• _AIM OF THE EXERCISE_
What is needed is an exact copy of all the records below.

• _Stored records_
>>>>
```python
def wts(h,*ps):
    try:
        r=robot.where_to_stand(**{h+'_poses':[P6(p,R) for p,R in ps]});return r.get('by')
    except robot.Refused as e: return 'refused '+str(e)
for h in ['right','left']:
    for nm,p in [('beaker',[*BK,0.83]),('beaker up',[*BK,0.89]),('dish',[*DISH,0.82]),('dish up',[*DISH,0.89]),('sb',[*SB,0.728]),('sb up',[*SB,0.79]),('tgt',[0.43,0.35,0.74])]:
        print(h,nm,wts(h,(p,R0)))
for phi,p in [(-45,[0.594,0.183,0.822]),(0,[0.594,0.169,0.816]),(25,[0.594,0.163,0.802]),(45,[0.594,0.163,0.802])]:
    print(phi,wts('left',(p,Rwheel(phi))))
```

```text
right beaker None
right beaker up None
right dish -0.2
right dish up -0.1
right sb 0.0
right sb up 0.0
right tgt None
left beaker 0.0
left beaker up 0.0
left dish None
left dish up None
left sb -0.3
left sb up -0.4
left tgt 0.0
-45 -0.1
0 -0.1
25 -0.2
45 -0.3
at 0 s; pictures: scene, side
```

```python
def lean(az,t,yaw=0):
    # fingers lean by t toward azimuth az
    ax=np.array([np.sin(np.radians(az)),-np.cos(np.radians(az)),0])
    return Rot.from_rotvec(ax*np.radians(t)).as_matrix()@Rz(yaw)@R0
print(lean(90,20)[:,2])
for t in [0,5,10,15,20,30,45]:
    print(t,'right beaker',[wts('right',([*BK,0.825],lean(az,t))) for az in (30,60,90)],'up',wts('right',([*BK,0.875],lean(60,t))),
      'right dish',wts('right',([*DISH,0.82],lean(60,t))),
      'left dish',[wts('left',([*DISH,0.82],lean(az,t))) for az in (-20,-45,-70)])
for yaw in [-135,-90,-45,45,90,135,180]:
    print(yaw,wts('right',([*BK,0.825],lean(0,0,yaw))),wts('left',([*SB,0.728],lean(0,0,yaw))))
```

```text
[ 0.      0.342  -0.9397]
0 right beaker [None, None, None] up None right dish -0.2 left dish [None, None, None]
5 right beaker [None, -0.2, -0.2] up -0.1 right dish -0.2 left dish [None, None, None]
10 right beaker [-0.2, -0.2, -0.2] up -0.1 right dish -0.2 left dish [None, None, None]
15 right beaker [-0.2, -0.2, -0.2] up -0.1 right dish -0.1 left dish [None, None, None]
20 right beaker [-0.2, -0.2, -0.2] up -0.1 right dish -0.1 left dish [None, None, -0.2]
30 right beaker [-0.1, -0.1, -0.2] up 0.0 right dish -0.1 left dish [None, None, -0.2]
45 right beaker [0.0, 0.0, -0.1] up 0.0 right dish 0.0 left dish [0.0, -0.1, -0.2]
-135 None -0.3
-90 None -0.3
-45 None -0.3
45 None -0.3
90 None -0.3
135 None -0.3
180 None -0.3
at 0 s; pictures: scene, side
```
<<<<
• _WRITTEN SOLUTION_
```python
def wts(h,*ps):
    try:
        r=robot.where_to_stand(**{h+'_poses':[P6(p,R) for p,R in ps]});return r.get('by')
    except robot.Refused as e: return 'refused '+str(e)
for h in ['right','left']:
    for nm,p in [('beaker',[*BK,0.83]),('beaker up',[*BK,0.89]),('dish',[*DISH,0.82]),('dish up',[*DISH,0.89]),('sb',[*SB,0.728]),('sb up',[*SB,0.79]),('tgt',[0.43,0.35,0.74])]:
        print(h,nm,wts(h,(p,R0)))
for phi,p in [(-45,[0.594,0.183,0.822]),(0,[0.594,0.169,0.816]),(25,[0.594,0.163,0.802]),(45,[0.594,0.163,0.802])]:
    print(phi,wts('left',(p,Rwheel(phi))))
```

```text
right beaker None
right beaker up None
right dish -0.2
right dish up -0.1
right sb 0.0
right sb up 0.0
right tgt None
left beaker 0.0
left beaker up 0.0
left dish None
left dish up None
left sb -0.3
left sb up -0.4
left tgt 0.0
-45 -0.1
0 -0.1
25 -0.2
45 -0.3
at 0 s; pictures: scene, side
```

```python
def lean(az,t,yaw=0):
    # fingers lean by t toward azimuth az
    ax=np.array([np.sin(np.radians(az)),-np.cos(np.radians(az)),0])
    return Rot.from_rotvec(ax*np.radians(t)).as_matrix()@Rz(yaw)@R0
print(lean(90,20)[:,2])
for t in [0,5,10,15,20,30,45]:
    print(t,'right beaker',[wts('right',([*BK,0.825],lean(az,t))) for az in (30,60,90)],'up',wts('right',([*BK,0.875],lean(60,t))),
      'right dish',wts('right',([*DISH,0.82],lean(60,t))),
      'left dish',[wts('left',([*DISH,0.82],lean(az,t))) for az in (-20,-45,-70)])
for yaw in [-135,-90,-45,45,90,135,180]:
    print(yaw,wts('right',([*BK,0.825],lean(0,0,yaw))),wts('left',([*SB,0.728],lean(0,0,yaw))))
```

```text
[ 0.      0.342  -0.9397]
0 right beaker [None, None, None] up None right dish -0.2 left dish [None, None, None]
5 right beaker [None, -0.2, -0.2] up -0.1 right dish -0.2 left dish [None, None, None]
10 right beaker [-0.2, -0.2, -0.2] up -0.1 right dish -0.2 left dish [None, None, None]
15 right beaker [-0.2, -0.2, -0.2] up -0.1 right dish -0.1 left dish [None, None, None]
20 right beaker [-0.2, -0.2, -0.2] up -0.1 right dish -0.1 left dish [None, None, -0.2]
30 right beaker [-0.1, -0.1, -0.2] up 0.0 right dish -0.1 left dish [None, None, -0.2]
45 right beaker [0.0, 0.0, -0.1] up 0.0 right dish 0.0 left dish [0.0, -0.1, -0.2]
-135 None -0.3
-90 None -0.3
-45 None -0.3
45 None -0.3
90 None -0.3
135 None -0.3
180 None -0.3
at 0 s; pictures: scene, side
```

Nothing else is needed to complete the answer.